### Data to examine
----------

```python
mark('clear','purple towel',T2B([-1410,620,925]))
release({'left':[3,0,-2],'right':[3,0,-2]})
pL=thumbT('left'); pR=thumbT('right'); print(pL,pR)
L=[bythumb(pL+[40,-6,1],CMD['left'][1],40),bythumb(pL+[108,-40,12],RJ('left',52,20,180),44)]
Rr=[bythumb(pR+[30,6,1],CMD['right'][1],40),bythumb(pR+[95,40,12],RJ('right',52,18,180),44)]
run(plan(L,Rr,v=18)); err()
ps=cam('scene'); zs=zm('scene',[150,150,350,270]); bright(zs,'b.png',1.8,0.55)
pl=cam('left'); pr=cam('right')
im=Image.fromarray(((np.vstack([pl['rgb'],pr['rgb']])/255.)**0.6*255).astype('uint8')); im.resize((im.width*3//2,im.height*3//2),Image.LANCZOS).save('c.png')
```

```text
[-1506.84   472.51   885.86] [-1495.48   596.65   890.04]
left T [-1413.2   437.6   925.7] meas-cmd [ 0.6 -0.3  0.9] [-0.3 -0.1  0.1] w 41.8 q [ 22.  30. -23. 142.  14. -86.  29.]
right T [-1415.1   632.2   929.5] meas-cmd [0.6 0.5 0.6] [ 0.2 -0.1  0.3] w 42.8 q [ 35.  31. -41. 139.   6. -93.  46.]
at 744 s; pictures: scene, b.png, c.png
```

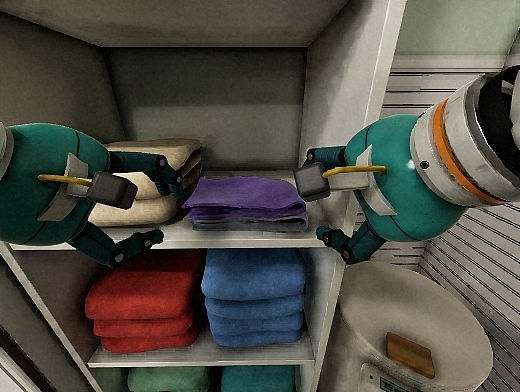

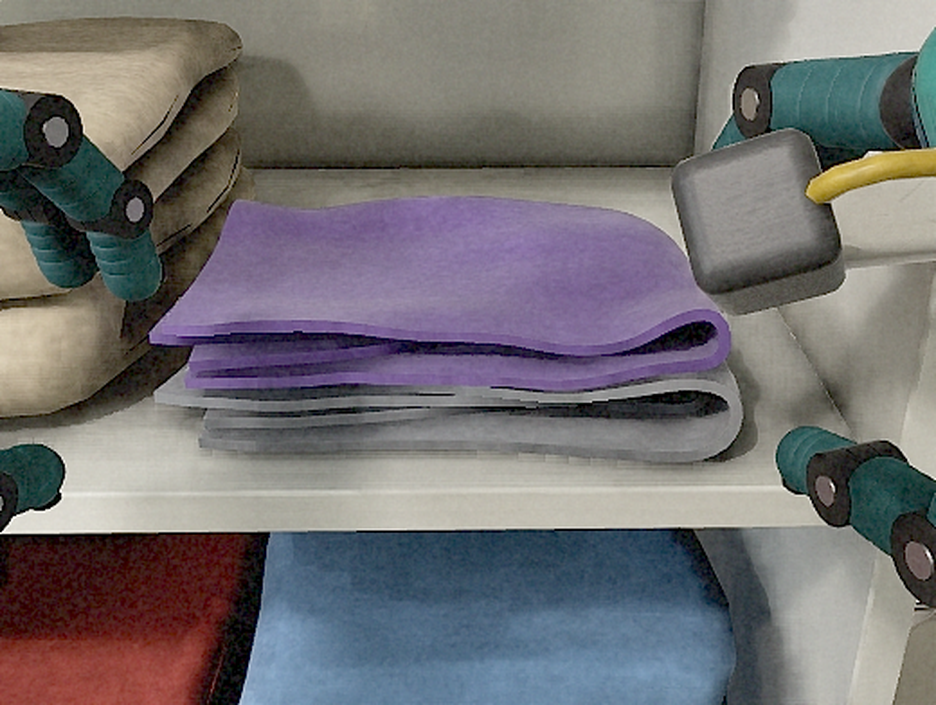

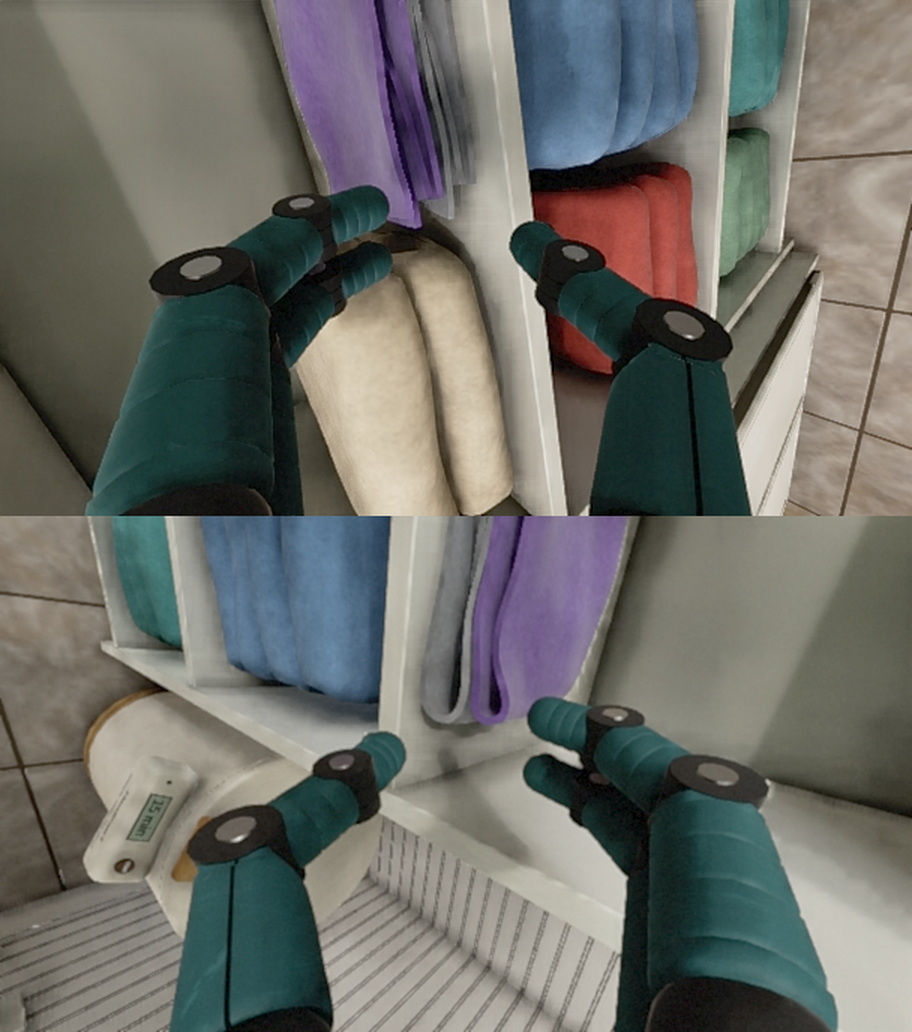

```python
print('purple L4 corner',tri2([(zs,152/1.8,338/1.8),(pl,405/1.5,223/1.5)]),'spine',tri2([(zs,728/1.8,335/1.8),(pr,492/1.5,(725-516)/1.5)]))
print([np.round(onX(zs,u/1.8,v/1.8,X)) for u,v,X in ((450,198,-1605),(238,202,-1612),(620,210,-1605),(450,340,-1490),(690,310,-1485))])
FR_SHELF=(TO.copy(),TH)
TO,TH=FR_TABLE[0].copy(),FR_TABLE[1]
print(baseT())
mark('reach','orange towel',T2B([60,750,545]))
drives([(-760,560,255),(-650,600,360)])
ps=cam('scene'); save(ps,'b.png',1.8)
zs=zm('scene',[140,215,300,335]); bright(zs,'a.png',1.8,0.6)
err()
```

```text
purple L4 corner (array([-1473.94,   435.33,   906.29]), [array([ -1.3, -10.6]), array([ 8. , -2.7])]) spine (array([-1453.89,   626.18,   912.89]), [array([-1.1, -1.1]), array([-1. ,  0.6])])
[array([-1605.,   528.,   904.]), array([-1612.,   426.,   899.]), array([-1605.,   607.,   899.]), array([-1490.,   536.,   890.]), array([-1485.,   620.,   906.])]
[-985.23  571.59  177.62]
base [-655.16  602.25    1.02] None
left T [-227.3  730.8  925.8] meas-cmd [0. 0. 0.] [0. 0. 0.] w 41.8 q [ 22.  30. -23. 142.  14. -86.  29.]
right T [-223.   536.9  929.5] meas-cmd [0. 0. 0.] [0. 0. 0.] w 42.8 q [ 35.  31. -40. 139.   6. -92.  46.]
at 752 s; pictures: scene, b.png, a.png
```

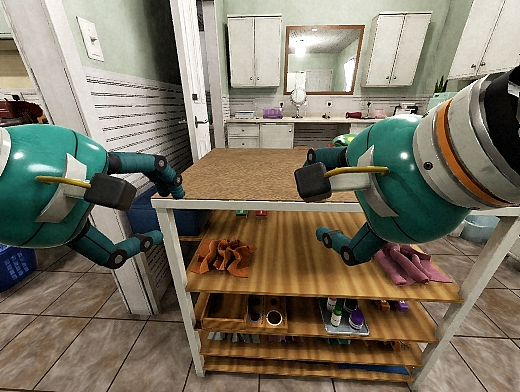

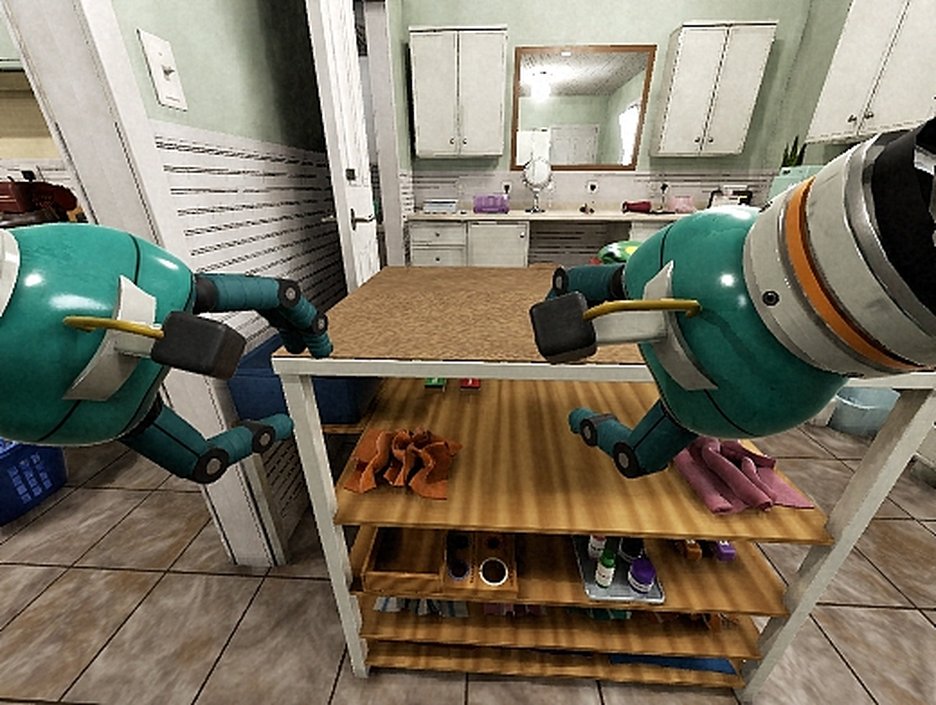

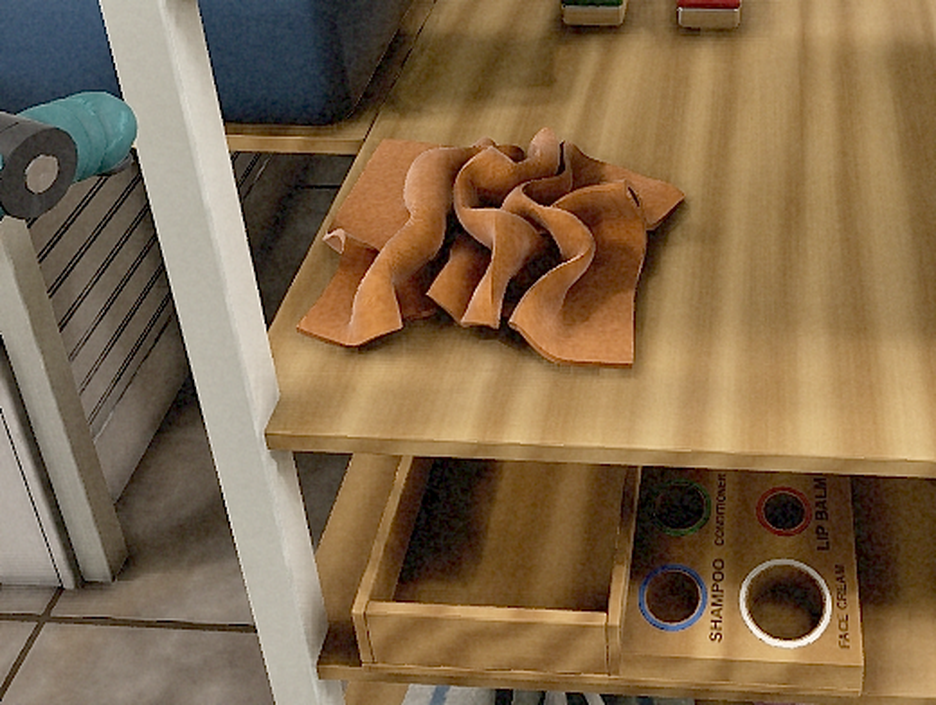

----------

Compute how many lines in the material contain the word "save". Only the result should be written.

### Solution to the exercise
2